Ironically, Marathon Oil (MRO) has a large refining operation in nearby Garyville that partly occupies property that Becnel says he sold the company. Earlier this month, an explosion ripped through a boiler there, causing injuries. So far around 200 plaintiffs have poured into Becnel's law office to sue.

"I'm probably one of the few people in the country who doesn't accept his Social Security," Becnel says. "I could retire, but I don't because I just love the work."

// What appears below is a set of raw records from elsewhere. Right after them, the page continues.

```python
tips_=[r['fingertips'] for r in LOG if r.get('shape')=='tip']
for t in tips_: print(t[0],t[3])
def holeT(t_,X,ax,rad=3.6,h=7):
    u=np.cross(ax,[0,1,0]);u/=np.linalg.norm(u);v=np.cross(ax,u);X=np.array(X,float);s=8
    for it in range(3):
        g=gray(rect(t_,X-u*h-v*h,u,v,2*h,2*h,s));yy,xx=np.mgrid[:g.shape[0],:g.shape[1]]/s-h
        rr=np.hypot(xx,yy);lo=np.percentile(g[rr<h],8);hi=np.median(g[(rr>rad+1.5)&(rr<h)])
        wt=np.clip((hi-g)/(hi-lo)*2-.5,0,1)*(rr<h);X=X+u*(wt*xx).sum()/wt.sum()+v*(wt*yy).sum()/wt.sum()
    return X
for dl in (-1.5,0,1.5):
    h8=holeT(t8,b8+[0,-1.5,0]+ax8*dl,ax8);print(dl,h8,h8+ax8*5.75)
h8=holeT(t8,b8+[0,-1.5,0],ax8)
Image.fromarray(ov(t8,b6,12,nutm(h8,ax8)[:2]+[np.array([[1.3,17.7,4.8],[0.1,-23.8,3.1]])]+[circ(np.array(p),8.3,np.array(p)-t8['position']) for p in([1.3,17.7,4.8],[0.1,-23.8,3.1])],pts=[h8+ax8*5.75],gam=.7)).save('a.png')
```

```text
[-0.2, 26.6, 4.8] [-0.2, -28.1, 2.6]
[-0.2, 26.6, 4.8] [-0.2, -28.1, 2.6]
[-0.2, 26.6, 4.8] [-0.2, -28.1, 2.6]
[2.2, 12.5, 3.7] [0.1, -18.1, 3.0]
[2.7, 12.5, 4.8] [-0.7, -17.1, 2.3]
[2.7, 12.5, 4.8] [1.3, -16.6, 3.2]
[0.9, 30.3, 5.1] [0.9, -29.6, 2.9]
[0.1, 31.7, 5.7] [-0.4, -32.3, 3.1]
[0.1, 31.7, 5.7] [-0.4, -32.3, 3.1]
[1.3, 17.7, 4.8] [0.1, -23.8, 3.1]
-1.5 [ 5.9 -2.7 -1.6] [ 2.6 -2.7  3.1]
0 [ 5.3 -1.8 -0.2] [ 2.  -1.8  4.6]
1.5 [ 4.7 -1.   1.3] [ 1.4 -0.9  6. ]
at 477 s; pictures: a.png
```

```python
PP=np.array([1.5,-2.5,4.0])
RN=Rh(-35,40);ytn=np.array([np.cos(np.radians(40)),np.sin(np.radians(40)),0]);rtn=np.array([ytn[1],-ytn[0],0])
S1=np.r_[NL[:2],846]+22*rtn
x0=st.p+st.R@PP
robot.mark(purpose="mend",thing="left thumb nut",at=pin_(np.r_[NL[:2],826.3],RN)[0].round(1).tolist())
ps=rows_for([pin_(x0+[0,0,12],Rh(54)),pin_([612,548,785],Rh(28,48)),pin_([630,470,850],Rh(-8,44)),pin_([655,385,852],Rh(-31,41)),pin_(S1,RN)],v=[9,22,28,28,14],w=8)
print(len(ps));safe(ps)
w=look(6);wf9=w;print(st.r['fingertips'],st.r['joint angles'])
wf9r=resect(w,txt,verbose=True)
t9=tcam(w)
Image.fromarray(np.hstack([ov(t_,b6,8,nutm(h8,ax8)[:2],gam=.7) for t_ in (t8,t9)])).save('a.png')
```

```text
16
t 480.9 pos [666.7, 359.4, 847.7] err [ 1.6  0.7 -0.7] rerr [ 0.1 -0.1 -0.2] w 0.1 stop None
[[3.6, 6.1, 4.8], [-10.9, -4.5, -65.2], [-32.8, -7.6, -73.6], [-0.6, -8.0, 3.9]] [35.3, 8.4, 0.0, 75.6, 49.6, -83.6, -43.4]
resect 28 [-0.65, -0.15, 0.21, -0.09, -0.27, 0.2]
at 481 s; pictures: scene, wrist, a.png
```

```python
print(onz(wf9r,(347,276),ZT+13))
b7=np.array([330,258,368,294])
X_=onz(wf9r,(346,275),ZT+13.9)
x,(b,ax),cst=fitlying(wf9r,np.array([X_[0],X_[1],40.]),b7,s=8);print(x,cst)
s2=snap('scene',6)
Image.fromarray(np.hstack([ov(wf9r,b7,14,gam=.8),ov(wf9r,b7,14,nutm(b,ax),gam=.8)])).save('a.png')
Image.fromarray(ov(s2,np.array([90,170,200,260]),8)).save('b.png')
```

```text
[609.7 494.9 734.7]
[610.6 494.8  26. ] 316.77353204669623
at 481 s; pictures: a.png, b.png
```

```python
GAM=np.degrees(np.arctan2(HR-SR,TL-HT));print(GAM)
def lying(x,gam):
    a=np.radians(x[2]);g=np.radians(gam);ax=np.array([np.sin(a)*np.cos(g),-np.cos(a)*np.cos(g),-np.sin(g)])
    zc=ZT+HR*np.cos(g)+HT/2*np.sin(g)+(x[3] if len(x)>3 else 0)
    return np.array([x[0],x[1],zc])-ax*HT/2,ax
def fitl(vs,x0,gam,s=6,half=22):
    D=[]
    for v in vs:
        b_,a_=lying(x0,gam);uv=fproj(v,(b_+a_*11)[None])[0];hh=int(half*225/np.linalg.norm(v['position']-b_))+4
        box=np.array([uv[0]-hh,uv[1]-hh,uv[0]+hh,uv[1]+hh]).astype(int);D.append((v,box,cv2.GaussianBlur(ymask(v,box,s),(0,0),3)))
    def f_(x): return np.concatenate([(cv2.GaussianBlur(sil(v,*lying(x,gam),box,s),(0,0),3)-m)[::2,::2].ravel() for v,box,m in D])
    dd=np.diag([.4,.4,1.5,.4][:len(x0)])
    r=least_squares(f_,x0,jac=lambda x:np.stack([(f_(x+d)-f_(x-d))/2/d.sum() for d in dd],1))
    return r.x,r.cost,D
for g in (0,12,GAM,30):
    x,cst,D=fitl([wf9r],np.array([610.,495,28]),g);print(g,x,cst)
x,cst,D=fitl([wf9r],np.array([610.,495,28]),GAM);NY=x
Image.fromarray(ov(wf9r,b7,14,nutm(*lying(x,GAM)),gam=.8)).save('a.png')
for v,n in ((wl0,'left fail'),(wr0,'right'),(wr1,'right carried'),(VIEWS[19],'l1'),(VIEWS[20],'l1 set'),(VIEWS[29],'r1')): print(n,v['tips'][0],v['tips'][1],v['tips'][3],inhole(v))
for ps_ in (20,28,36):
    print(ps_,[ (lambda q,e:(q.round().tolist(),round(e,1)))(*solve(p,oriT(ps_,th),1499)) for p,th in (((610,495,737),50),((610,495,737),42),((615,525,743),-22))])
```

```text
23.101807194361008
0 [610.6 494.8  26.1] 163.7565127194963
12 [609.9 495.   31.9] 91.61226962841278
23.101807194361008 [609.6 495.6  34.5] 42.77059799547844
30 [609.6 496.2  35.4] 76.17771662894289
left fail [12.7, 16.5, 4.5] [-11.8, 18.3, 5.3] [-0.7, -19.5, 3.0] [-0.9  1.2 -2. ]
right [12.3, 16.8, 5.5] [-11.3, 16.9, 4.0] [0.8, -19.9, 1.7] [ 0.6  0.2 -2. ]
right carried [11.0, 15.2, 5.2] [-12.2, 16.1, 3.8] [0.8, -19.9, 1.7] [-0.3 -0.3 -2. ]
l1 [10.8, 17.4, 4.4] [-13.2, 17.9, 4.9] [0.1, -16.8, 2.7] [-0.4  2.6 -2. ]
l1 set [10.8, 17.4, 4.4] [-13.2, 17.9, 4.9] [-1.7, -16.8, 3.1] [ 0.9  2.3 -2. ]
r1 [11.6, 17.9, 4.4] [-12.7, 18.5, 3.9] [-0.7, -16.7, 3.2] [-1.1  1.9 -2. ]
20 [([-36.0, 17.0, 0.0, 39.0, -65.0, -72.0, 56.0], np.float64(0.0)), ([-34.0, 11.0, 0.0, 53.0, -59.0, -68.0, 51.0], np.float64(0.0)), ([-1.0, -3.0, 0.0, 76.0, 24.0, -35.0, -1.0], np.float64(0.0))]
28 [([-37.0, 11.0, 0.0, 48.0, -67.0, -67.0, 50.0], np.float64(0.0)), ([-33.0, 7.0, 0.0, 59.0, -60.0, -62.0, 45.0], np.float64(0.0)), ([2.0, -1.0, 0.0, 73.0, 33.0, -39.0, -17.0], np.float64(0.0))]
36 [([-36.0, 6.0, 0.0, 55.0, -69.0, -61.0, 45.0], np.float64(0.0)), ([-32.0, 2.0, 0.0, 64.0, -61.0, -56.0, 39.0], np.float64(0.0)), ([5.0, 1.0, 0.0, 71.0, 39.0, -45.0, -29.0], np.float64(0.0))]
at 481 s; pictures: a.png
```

Becnel and the other spill lawyers may have a big job ahead of them if the Exxon Valdez litigation is a foreshadowing of the BP cases. Exxon fought the $5 billion Alaska state court damage verdict for 14 years, all the way to the U.S. Supreme Court. Although the oil giant spent $3.4 billion to clean up 1,200 miles of Alaskan shoreline, and tens of millions more on legal fees, it eventually won a $4.5 billion reduction from the Supreme Court on the punitive damages. On the other hand, "this is a radically different fact pattern than Exxon Valdez," says Arsenault. While the Exxon Valdez disaster was blamed on a drunken ship captain, "the BP spill follows a very troubling pattern of systemic failures." Arsenault also doubts that our "judicial, legislative, and executive branches will allow a repeat" of the drawn-out Exxon Valdez case. So far, at least, BP is playing contrite corporate citizen, offering to help commercial fishermen with their bills and providing no hints about its legal defense strategies.

Becnel thinks that no matter how large the judgments finally are, BP will be able to shoulder the costs of a massive cleanup and the damage claims simply based on the value of its oil reserves. A parallel can be found in the case of U.S. tobacco companies, which continue to pay claims, estimated at more than $270 billion, out of future income. Salas, Becnel's partner in the litigation, says that he has another theory of how BP will finance the damages: "The American people will ultimately pay for it at the gas pump."

Wells is a reporter for Bloomberg Businessweek.